Cinéma - Culture - 13 septembre 2019

Cinéma : Les Hirondelles de Kaboul, le film d’animation adapté de Yasmina Khadra

Lorsque l’écrivain Yasmina Khadra, auteur de Ce que le jour doit à la nuit, se voit porter à l’écran par Les Armateurs, la boîte de production de films d’animation à l’origine des Triplettes de Belleville et d’Ernest et Célestine, on se dit spontanément qu’on tient là potentiellement le dessin animé majeur de l’année 2019.

Coréalisé par Zabou Breitman et Eléa Gobbé-Mévellec, dessinatrice en chef sur le projet, Les Hirondelles de Kaboul nous raconte les destins croisés de deux couples afghans durant l’année 1998, à l’époque où les talibans contrôlaient depuis deux ans déjà l’essentiel du territoire national et se heurtaient aux résistances du commandant Massoud. D’un côté, nous avons Atiq, gardien désabusé de la prison pour femme, et son épouse Mussarat qui est à l’agonie. De l’autre, Zunaira, jeune femme peintre opposée à la violence du régime et mariée à Mohsen qui éprouve le remords d’avoir participé à une lapidation publique. Un jour, un accident terrible survient, Zunaira est condamnée à mort et, en attendant son exécution, est emprisonnée sous la surveillance d’Atiq…

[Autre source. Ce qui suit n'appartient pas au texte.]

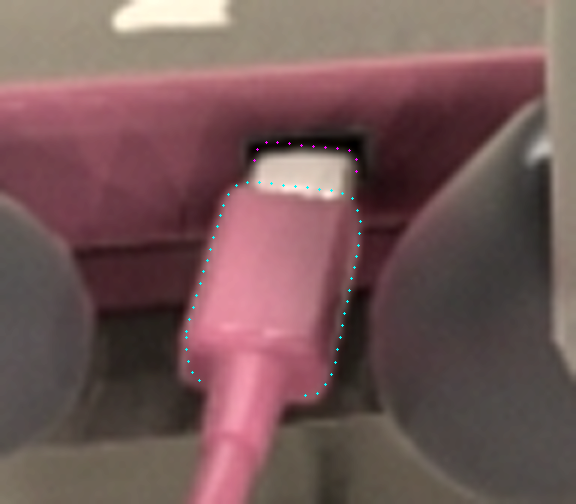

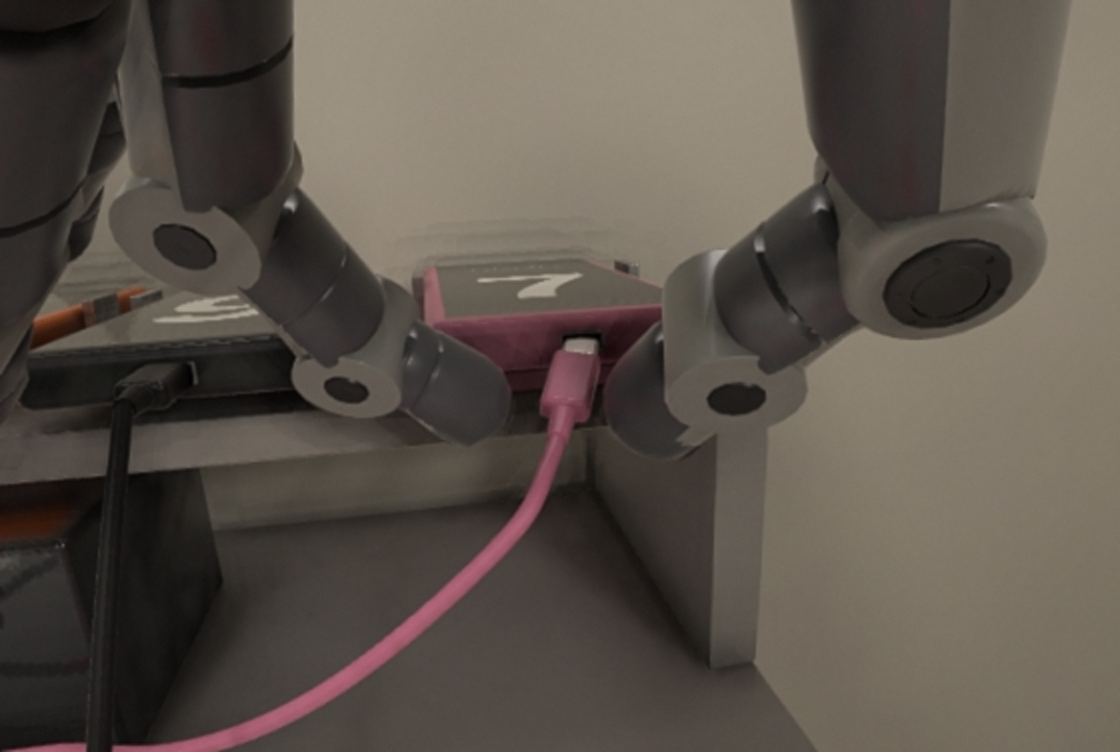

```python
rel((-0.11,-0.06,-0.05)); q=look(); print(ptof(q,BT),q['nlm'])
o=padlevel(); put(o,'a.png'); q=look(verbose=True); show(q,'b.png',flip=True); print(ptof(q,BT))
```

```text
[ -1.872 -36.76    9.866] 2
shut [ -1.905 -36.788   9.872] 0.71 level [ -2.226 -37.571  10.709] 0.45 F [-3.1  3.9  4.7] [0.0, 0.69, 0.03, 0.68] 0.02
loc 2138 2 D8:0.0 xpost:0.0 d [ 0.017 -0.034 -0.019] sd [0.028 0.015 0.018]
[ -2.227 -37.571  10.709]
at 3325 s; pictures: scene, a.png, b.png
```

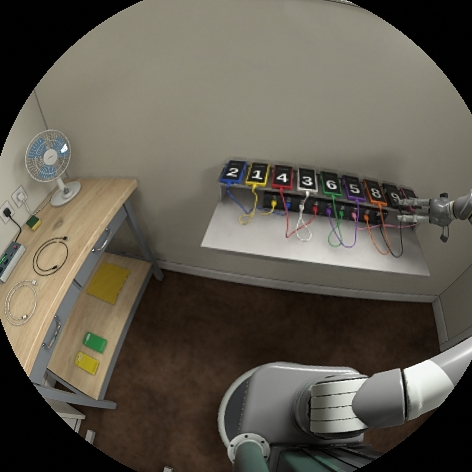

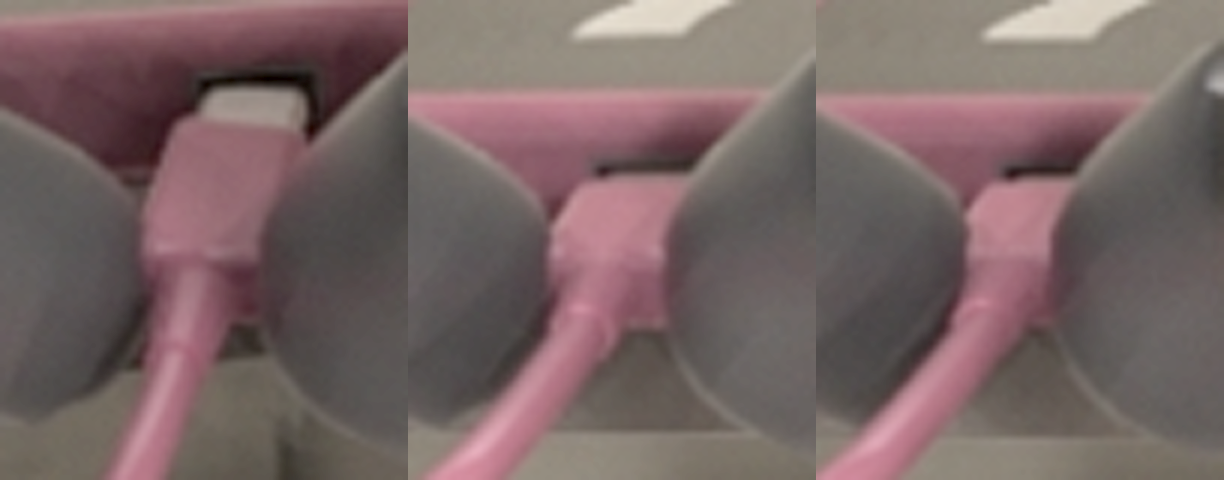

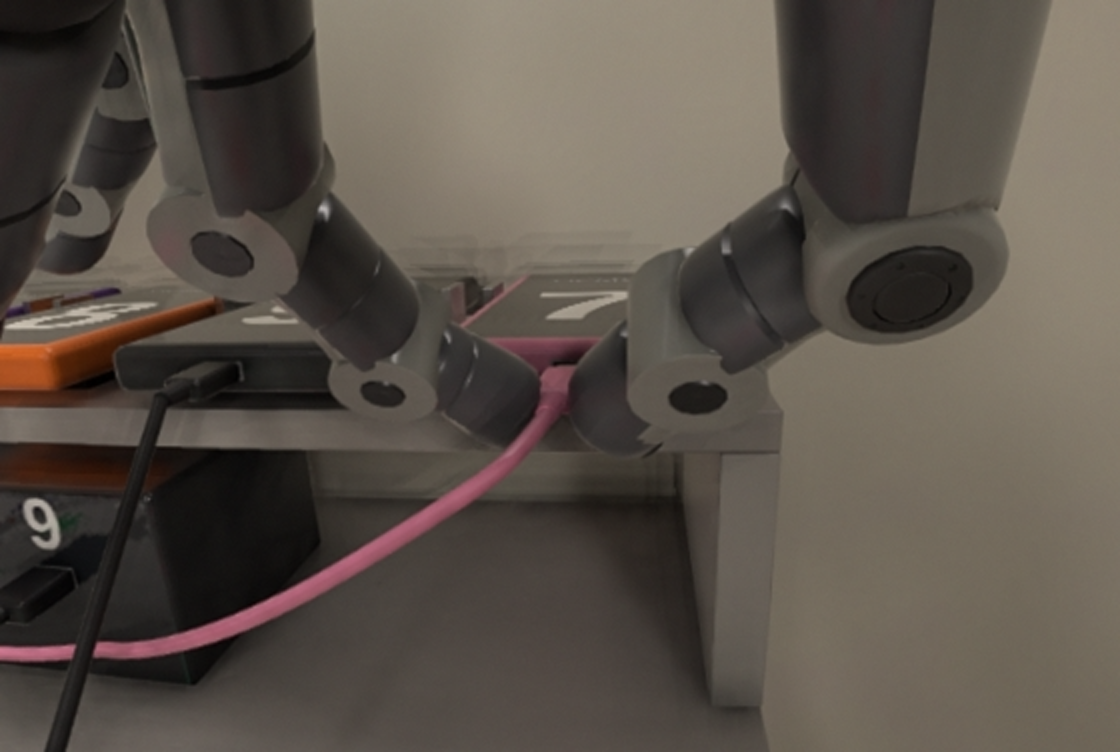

Récit d’un sauvetage inespéré dans une société en voie de déshumanisation totale où la musique même est interdite et où les femmes portent le tchadri sous peine de lapidation, Les Hirondelles de Kaboul n’est pas un film léger. On le comprend dès les premières minutes du récit, lorsqu’une femme est mise à mort sous nos yeux par une foule en liesse aux cris de « Allahu akbar ». Un passage difficile, heureusement adouci par le choix du dessin animé et par un filmage en deux dimensions à base d’aquarelles. Précisément, le pari du film de Zabou Breitman et d’Eléa Gobbé-Mévellec repose sur le contraste entre la dureté de ce qui nous est raconté et les procédés de mise en scène, ceux-là faisant habituellement écho à des films tous publics, du moins à destination des plus jeunes. Une innocence feinte, en somme, pour dépeindre une société qui semble avoir perdu depuis longtemps toute naïveté.

On pardonnera volontiers les libertés prises avec le roman d’origine, concernant notamment la profession de Zunaira ou le destin de certains personnages, dans la mesure où celles-ci ne trahissent en rien le propos général de Yasmina Khadra. Seule la fin, un brin téléphonée, risque de frustrer une partie des spectateurs, mais pour un film de 1 h 20 aux allures de conte moderne, le péché est véniel.

Les Hirondelles de Kaboul, par ailleurs, est l’occasion d’entendre pour la dernière fois, dans le rôle de Nazish, ancien mollah respecté et déplorant l’intégrisme religieux, la voix de Jean-Claude Deret, père de Zabou Breitman, décédé en 2016, quelques mois seulement après l’enregistrement sonore du film.